The same theme, namely the endless cycle of life and death, framed a 1944 film about the life of cats.  Presenting possibly the first ever LOLcats, this film, made in a New York apartment, featured intimate footage, lovingly cut to create a warm and anthropomorphic narrative about feline parenthood.  Reproduction began with a lascivious lick shared between ‘he’ and ‘she’ – and no sooner were the kittens scrambling about the floor, than it began again.

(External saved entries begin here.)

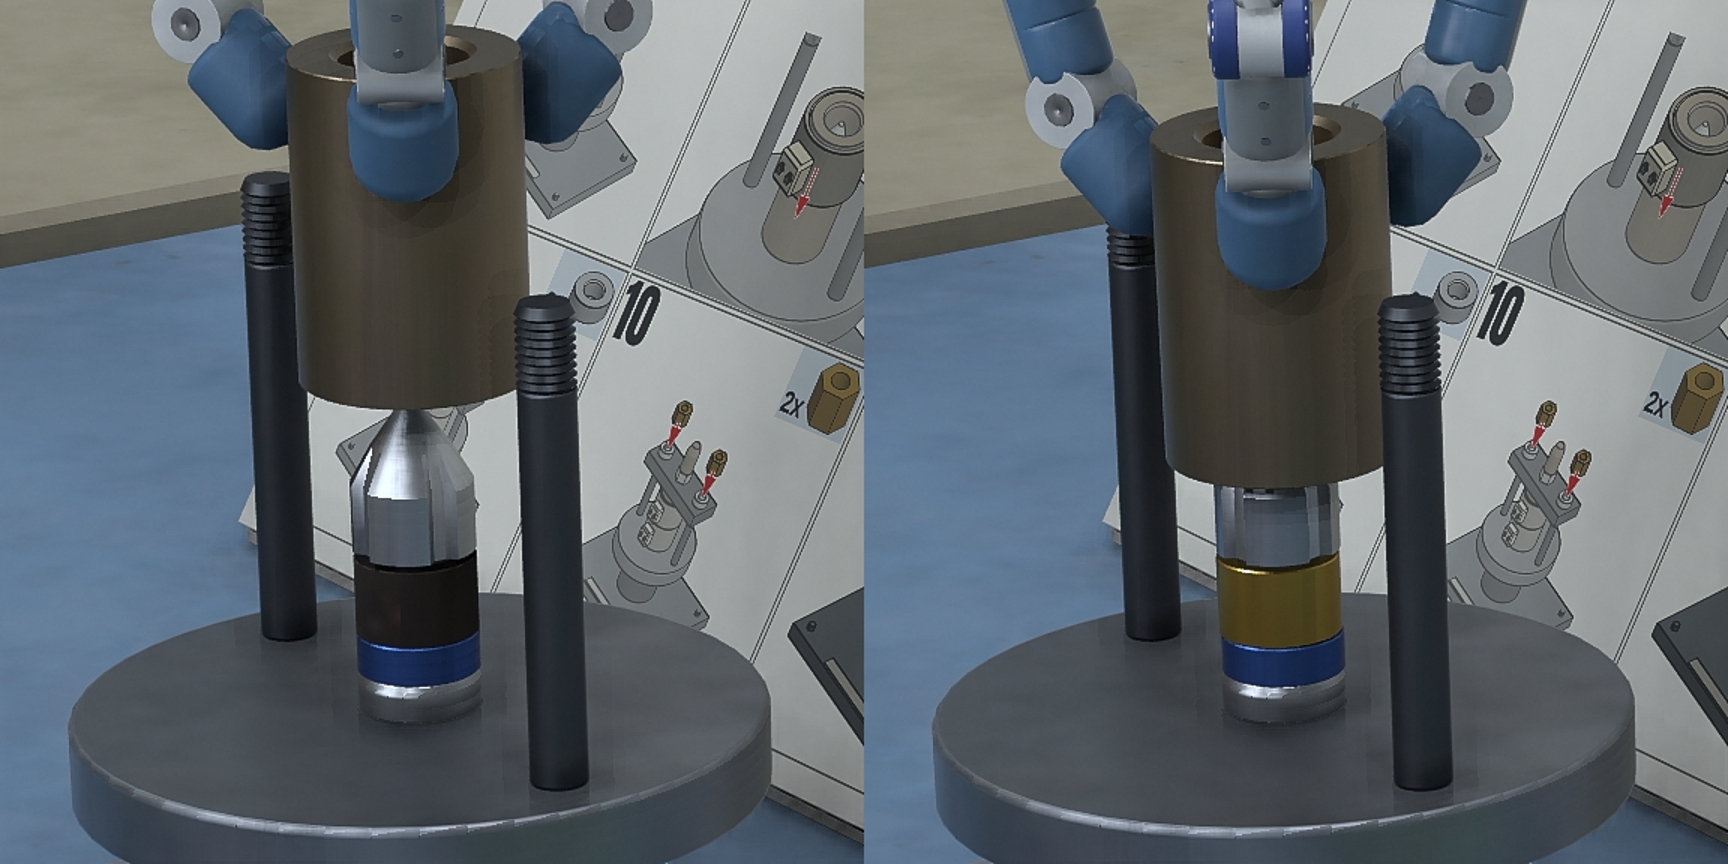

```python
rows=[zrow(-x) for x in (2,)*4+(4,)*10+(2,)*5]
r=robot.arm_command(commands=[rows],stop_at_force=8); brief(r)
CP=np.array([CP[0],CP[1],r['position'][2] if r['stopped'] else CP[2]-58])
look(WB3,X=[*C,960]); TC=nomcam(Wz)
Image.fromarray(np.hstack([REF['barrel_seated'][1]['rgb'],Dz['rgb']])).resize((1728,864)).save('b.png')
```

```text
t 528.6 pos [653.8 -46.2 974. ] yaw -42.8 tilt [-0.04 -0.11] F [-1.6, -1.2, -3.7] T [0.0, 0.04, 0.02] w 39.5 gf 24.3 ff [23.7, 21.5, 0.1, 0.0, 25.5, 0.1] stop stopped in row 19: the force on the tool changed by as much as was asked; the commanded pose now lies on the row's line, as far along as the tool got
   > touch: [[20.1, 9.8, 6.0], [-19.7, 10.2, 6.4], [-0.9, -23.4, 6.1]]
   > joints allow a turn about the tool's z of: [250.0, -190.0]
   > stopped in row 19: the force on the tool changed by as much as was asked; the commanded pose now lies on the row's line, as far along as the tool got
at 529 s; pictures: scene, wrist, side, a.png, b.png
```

More responsible parenthood was on offer in Childbirth as an Athletic Feat (1939) which advised women on how to prepare for labour with a series of exercises demonstrated by an infuriatingly elegant ballerina, notwithstanding her advanced stage of pregnancy.  This regimented (though well intentioned) vision of human reproduction was contrasted by the final film of the evening, Stan Brakhage’s Window Water Baby Moving (1959) chronicling the labour of his then-wife, Jane Wodening.  This was the least ‘scientific’ film we saw; it aspired to be nothing but art.  The camera lingered over Wodening’s body made strange by pregnancy, and the unflinching shots of her pelvic area as the baby emerges are challenging for some to watch without squeamishness.  Towards the end of the film, we realise that some of the camerawork has been done by Wodening herself; a powerful feminist gesture.  Her body was at once as automatic as the twirling, geotropic peas, and as human as a painting by Caravaggio.  A true meeting of science and art.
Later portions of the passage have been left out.